Are Online Forex Trading Web Sites to be Trusted?

Many investors are considering moving into the foreign exchange market, or Forex, but are online Forex trading web sites a trustworthy way to invest? Read on to learn a little more about Forex, and how to find a web site that you can invest in with confidence.

Jason Skepyan online investing Forex has been around since the 1970s. President Nixon took the United States currency away from the gold standard when currencies started to fluctuate. Now, our currency is backed not by gold, but by faith in the government's ability to back the currency. This market has been around for decades, but it's only been available to the retail public since the 1990s. Initially, the market was only open to people who could put up between $10 and $15 million; this meant it was usually reserved for big institutions such as banks. The advent of the internet made it possible to open the market up to the general public as it was now possible to trade in smaller sizes that would be feasible for the average consumer. Forex trading is just the trading of money and it involves the simultaneous purchase of one currency and the sale of another. It determines how much money another currency can purchase. Different factors cause the exchange rates to fluctuate, but the rate is ultimately determined by the faith the world market has in a particular form of currency; this includes how stable the country's political climate is as well as the state of their economy, the consumer sentiment, and the direction of these rates on the charts.

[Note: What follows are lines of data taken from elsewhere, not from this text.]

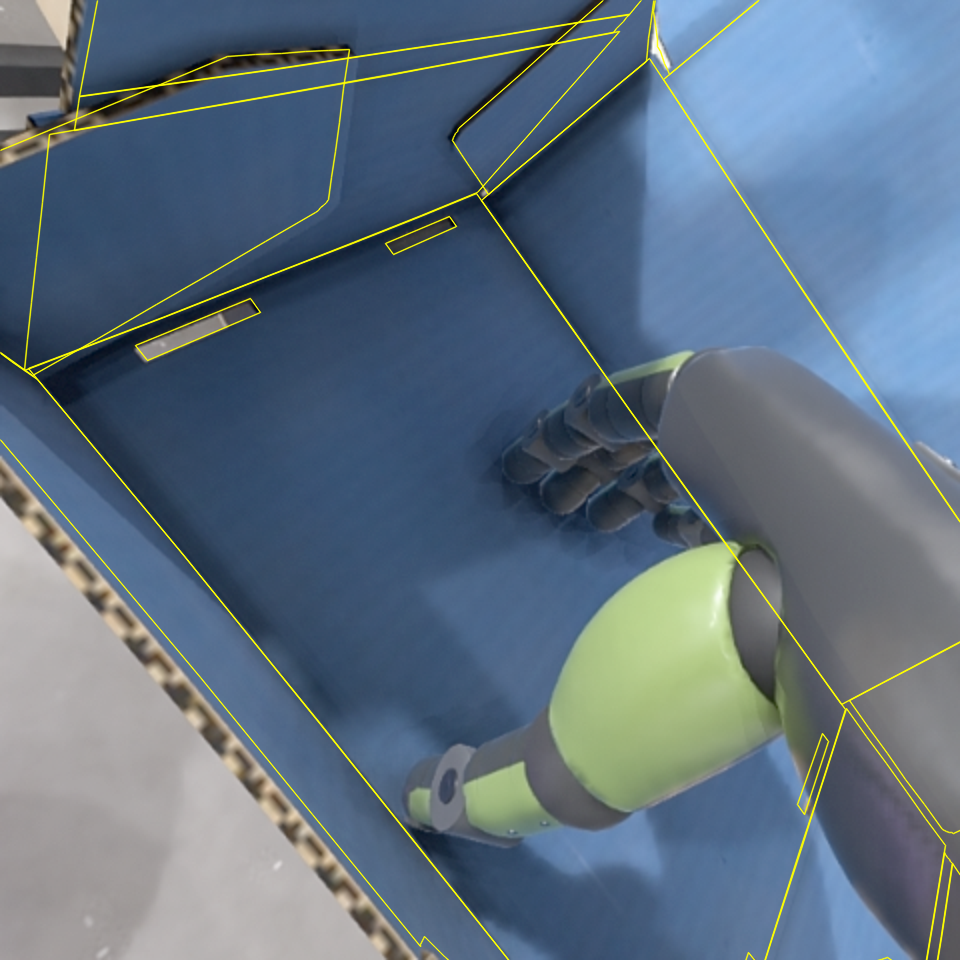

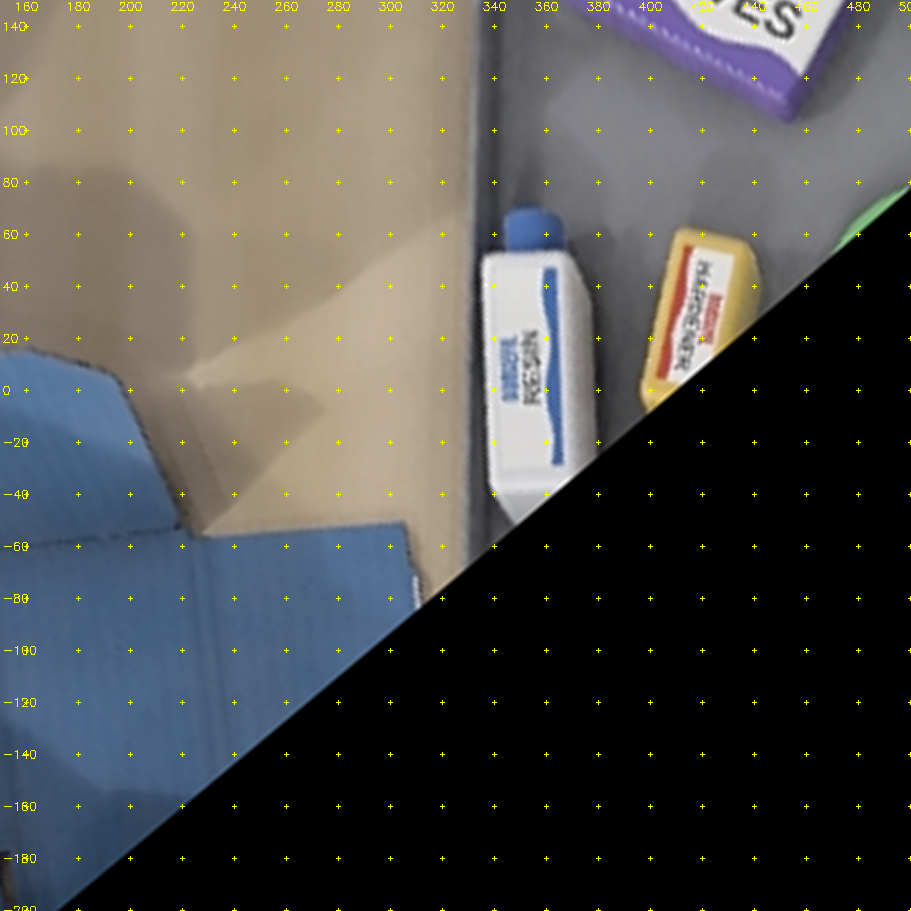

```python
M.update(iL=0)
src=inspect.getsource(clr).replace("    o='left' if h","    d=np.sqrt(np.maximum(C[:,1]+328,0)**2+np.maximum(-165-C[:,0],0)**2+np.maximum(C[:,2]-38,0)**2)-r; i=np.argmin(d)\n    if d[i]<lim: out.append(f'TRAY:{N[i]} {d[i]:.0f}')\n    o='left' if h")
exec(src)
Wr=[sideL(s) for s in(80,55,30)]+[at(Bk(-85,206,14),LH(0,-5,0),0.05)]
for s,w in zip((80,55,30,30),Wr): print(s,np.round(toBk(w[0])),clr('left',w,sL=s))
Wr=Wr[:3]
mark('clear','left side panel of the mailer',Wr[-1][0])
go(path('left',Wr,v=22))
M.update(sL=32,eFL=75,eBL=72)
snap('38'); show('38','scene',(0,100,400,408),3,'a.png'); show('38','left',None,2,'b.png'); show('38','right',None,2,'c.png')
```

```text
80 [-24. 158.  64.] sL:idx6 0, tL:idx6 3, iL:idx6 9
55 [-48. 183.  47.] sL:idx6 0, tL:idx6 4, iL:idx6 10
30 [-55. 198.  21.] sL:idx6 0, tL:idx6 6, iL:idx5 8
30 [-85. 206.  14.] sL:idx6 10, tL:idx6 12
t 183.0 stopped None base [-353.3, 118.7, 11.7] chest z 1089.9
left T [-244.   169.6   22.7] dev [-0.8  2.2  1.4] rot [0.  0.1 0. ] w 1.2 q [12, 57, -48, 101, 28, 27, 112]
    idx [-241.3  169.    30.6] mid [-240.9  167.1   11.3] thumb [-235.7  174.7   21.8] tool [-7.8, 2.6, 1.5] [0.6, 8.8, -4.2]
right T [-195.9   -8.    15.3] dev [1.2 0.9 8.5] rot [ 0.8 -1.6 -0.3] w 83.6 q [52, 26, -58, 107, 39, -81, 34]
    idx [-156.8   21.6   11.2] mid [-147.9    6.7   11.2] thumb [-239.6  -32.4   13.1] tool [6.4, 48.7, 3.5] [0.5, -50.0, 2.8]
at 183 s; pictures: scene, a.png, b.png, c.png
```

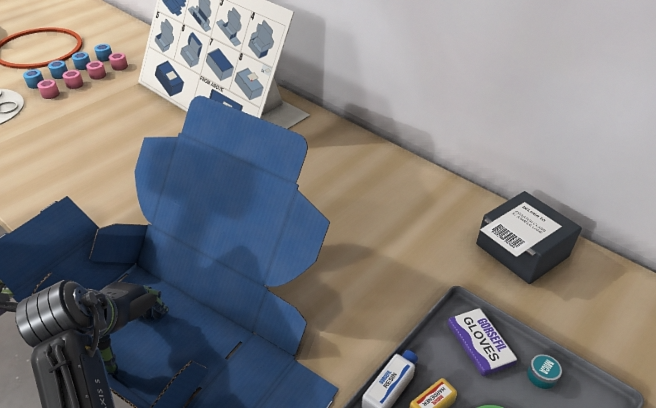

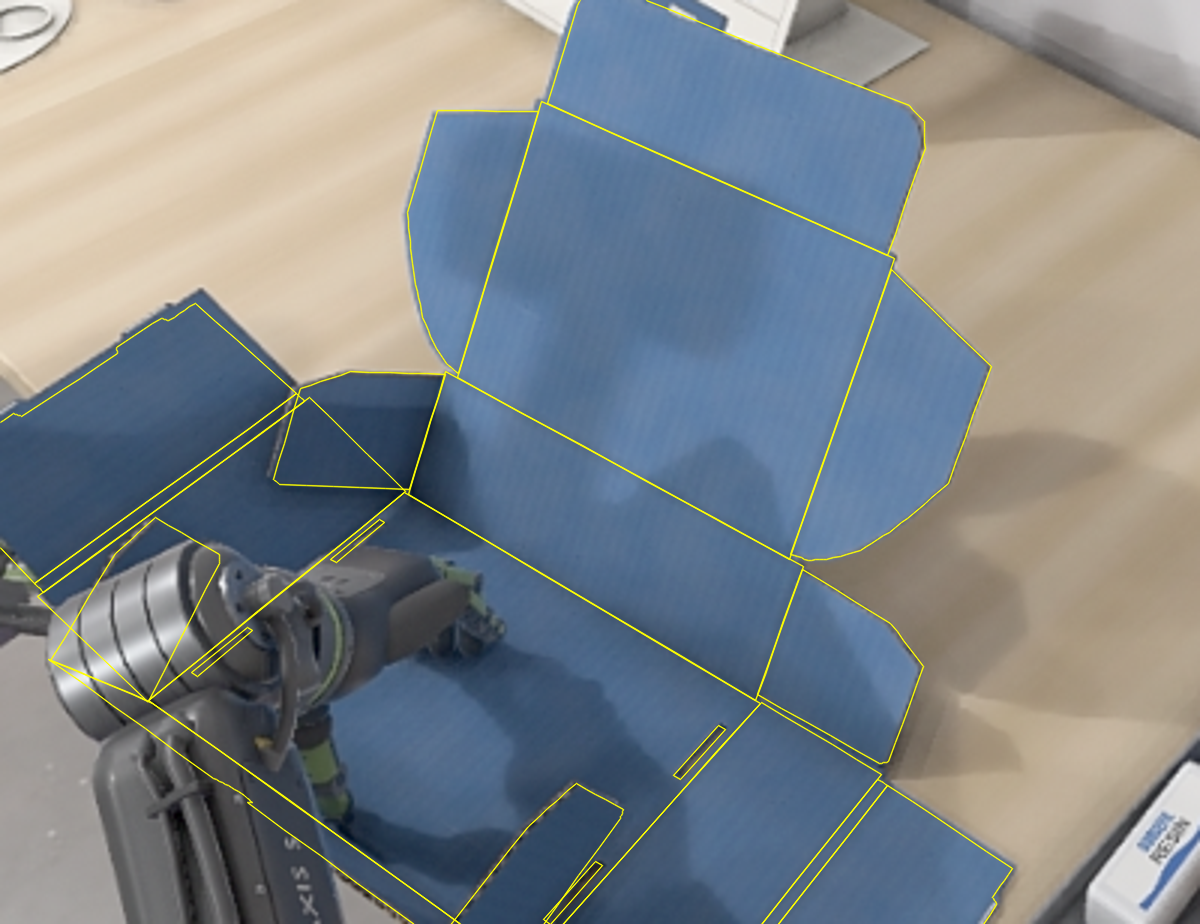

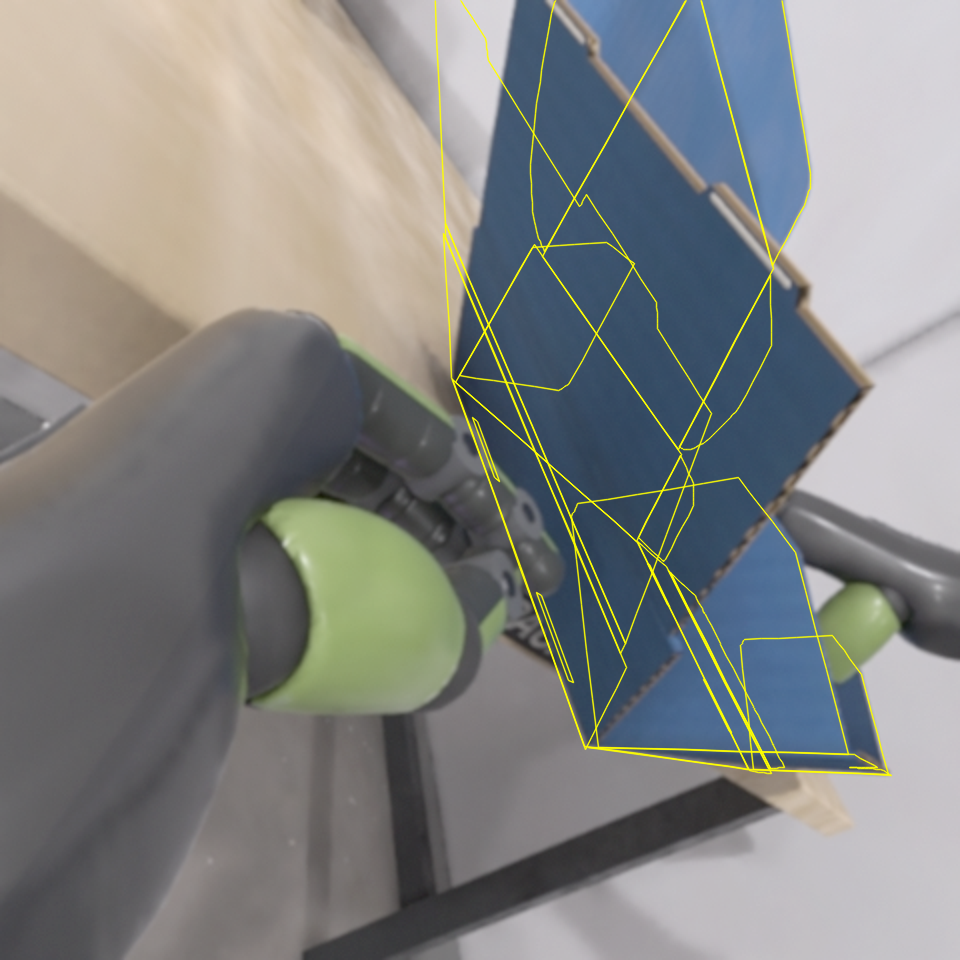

To begin Forex trading, you don't actually have to exchange any money or set up a bank account in a foreign land. You simply need to set up an account with a Forex dealer, also known as a market maker. There's no commission for the market makers in the Forex market, but the market maker will charge spreads, which is the difference between the buy and sell quote. You will deal directly with the market maker, not a broker who will charge you a commission. The market maker will offer several currency pairs, and the investor will use the currency he put into the account to buy into the currency that the broker holds relative to the spreads. The market maker will then sell the buyer the currency in which he is interested at a price that's higher relative to the price that he will buy back the same currency from you for your original currency. This is the way that the market maker can make a profit. The spread will let the broker buy low and then sell high, so as an investor you should try to find a broker whose spreads tend to be on the smaller side.

If you feel you're ready to start Forex trading yourself, you should do a little bit of homework (I suggest free online Forex trading schools). Carefully read any reviews of the websites you're considering putting your money with before you actually invest anything. When you open your account, do so with a market that is well capitalized and well regulated. Ideally, your market maker will be regulated in the United States, the United Kingdom, Canada, or Hong Kong. These countries have the most stringent requirements for their market makers and they also have the best standards for regulation. You can find reliable, trustworthy sites to conduct Forex trading.